Judge of the Mississippi Court of Appeals
- In office January 20, 2016 – October 14, 2024
- Appointed by: Phil Bryant
- Preceded by: James D. Maxwell II
- Succeeded by: John D. Weddle

United States Attorney for the Northern District of Mississippi
- In office October 30, 2001 – January 31, 2010
- President: George W. Bush Barack Obama
- Preceded by: Calvin D. Buchanan
- Succeeded by: Felicia C. Adams

Personal details
- Born: Jim Ming Greenlee January 13, 1952 (age 74)
- Party: Republican
- Spouse: Ann Veazey
- Children: 2
- Education: University of Mississippi (BE, JD)
- Occupation: Attorney

Military service
- Allegiance: United States
- Branch/service: United States Navy
- Years of service: 1974–1978 (active) 1978–1997 (reserve)
- Rank: Captain

= Jim M. Greenlee =

American judge (born 1952)

Jim M. Greenlee (born January 13, 1952) is an American attorney who served as a judge on the Mississippi Court of Appeals from 2016 to 2024. He previously served as the United States Attorney for the Northern District of Mississippi from 2001 to 2010.

== Biography and career ==

Greenlee graduated from the University of Mississippi with a Bachelor of Engineering in 1974 before joining the United States Navy. He served active duty for four years and continued service in the Naval Reserve, retiring in 1997 at the rank of Captain. During his naval service, he was commanding officer of a Reserve Naval Criminal Investigative Service (NCIS) Unit.

Greenlee earned his JD from the University of Mississippi School of Law in 1981 and entered private practice in North Mississippi. He was hired as Assistant United States Attorney in the Northern District of Mississippi in 1987, working in the Civil Division, where he became the lead civil fraud attorney trying bankruptcy, tort, employment rights, eminent domain and white collar criminal cases. In 2001, he was nominated to be United States Attorney by President George W. Bush and was confirmed by the United States Senate, serving until January 31, 2010. After leaving the U.S. Attorney's office, he joined the law firm Holcomb Dunbar in Oxford, practicing white collar and criminal law, governmental enforcement defense and litigates in federal and state courts.

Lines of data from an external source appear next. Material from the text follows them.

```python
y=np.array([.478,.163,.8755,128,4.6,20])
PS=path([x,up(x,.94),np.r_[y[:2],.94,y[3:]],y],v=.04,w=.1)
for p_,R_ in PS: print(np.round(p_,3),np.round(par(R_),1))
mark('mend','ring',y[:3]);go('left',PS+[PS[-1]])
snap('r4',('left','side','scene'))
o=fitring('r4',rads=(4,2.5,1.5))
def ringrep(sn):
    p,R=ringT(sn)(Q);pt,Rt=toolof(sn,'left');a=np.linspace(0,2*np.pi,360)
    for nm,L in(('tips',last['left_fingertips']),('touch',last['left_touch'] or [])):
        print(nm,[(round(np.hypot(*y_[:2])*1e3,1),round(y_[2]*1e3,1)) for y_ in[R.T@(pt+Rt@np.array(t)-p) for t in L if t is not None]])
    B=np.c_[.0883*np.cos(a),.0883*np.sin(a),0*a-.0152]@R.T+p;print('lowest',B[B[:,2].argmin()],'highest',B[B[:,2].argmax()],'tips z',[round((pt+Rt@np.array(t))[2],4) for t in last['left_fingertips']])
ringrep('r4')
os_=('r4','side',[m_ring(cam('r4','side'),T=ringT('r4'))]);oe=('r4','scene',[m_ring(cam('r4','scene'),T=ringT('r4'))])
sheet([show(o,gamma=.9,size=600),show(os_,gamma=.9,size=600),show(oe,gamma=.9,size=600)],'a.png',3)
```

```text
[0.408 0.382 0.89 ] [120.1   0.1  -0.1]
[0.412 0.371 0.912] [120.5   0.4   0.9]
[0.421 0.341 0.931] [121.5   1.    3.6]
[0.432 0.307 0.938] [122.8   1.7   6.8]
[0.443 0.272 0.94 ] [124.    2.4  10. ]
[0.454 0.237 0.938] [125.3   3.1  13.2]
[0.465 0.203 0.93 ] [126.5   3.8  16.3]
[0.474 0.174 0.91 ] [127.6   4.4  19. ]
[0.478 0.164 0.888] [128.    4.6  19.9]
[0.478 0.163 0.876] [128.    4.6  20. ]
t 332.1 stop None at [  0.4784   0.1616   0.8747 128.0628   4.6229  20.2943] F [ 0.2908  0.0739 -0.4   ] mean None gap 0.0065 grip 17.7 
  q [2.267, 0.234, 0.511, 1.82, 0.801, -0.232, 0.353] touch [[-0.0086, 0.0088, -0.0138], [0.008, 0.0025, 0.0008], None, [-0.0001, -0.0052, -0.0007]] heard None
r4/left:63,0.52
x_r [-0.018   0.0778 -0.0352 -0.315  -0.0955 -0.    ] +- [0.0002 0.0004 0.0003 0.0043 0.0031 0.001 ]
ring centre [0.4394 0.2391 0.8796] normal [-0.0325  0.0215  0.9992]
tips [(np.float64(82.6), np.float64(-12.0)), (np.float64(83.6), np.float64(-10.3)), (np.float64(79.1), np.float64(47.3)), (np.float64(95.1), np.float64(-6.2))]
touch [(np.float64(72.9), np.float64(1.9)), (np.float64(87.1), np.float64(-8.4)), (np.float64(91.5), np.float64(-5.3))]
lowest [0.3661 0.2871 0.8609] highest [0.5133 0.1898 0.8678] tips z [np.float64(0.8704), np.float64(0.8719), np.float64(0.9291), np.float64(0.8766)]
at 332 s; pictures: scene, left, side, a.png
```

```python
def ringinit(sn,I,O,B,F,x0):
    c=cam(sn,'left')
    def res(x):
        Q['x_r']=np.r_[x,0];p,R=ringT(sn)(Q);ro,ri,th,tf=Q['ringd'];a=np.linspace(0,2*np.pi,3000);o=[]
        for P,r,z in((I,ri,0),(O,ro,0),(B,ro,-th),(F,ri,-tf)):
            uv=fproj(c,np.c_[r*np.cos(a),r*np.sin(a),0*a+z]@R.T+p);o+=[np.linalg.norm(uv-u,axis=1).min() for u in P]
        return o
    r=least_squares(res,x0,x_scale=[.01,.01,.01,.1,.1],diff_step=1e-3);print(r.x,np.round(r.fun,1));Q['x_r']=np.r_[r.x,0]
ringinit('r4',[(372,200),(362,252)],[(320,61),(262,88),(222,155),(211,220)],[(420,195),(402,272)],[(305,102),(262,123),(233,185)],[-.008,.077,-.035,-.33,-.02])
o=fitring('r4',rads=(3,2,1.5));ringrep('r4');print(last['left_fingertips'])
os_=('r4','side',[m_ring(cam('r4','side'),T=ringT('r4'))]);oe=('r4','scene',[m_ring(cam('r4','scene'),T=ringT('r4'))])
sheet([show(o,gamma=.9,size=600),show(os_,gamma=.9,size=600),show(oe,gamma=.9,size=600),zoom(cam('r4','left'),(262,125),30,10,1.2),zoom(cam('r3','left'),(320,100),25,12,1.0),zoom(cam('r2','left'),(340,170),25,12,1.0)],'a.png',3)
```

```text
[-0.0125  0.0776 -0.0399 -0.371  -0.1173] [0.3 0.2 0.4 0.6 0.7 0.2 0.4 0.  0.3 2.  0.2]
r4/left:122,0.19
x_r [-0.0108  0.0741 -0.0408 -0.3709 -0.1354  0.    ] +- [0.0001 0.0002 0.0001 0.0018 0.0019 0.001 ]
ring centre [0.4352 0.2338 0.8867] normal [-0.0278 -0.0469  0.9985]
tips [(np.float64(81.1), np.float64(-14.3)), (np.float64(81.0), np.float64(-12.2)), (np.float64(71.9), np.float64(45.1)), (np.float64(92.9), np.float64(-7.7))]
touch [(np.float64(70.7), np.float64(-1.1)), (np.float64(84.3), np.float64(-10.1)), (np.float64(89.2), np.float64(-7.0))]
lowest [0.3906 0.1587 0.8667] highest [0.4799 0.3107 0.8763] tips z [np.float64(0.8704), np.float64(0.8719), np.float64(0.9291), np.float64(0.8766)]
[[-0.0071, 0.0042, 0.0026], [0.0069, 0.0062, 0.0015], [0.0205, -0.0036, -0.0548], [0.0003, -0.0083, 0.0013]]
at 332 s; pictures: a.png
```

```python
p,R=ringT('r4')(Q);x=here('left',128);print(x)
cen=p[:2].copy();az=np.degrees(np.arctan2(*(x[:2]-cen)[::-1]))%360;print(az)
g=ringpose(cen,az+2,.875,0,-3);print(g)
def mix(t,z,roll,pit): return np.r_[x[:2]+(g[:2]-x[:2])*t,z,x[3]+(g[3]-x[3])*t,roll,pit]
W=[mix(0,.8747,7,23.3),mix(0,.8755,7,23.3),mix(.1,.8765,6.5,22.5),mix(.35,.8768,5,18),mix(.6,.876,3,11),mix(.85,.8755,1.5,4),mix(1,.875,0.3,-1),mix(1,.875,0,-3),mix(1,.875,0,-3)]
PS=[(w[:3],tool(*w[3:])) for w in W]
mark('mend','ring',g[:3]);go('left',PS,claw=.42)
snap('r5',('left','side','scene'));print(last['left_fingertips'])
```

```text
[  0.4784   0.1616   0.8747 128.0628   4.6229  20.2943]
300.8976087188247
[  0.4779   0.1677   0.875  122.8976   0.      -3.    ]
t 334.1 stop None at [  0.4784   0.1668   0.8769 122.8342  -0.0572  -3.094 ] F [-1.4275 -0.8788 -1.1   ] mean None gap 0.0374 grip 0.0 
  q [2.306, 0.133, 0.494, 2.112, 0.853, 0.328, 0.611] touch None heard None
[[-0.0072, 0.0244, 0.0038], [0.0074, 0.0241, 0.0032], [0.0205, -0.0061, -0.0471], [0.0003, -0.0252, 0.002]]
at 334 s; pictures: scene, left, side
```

Greenlee is a member of the Mississippi State Bar, the Lafayette County Bar Association and is a former member of the Federal Bar Association, having served the Federal Bar as Northern District vice president. A bencher in the William C. Keady Chapter of American Inns of Court, he is also a fellow of The Litigation Counsel of America, an honorary of attorneys in trial practice. Greenlee was inducted as a fellow of the Mississippi Bar Foundation in 2010.

In January 2016, Governor Phil Bryant appointed Greenlee to the Mississippi Court of Appeals, succeeding James D. Maxwell II, who had been elevated to the Supreme Court of Mississippi. Greenlee was elected without opposition to a full eight-year term in November 2016. In 2024 Governor Tate Reeves appointed John. D. Weddle to replace Greenlee who retired.